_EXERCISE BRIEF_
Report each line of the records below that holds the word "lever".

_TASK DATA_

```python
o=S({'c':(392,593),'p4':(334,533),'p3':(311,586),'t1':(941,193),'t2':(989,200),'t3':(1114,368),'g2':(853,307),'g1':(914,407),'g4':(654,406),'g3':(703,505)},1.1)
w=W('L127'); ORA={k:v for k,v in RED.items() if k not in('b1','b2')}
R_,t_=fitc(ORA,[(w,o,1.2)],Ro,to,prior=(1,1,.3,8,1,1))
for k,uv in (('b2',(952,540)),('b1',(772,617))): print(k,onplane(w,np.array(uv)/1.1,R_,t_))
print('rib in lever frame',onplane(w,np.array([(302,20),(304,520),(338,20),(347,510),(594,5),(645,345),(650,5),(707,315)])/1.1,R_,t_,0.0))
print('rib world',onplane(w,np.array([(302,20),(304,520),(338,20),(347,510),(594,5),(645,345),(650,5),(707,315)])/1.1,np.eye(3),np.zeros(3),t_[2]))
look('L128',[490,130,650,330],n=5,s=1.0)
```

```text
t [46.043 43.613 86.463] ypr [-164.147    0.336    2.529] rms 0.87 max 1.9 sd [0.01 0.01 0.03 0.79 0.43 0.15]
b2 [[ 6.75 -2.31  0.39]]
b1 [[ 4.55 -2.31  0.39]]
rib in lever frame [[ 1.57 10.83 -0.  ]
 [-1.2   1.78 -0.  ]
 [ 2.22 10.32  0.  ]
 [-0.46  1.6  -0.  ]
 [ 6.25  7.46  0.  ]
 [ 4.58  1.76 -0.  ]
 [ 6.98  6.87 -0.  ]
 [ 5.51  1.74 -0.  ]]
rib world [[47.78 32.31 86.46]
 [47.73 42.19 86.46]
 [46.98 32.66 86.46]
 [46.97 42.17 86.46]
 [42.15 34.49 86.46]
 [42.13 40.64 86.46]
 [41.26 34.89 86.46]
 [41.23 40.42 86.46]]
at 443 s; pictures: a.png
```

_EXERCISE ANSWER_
print('rib in lever frame',onplane(w,np.array([(302,20),(304,520),(338,20),(347,510),(594,5),(645,345),(650,5),(707,315)])/1.1,R_,t_,0.0))
rib in lever frame [[ 1.57 10.83 -0.  ]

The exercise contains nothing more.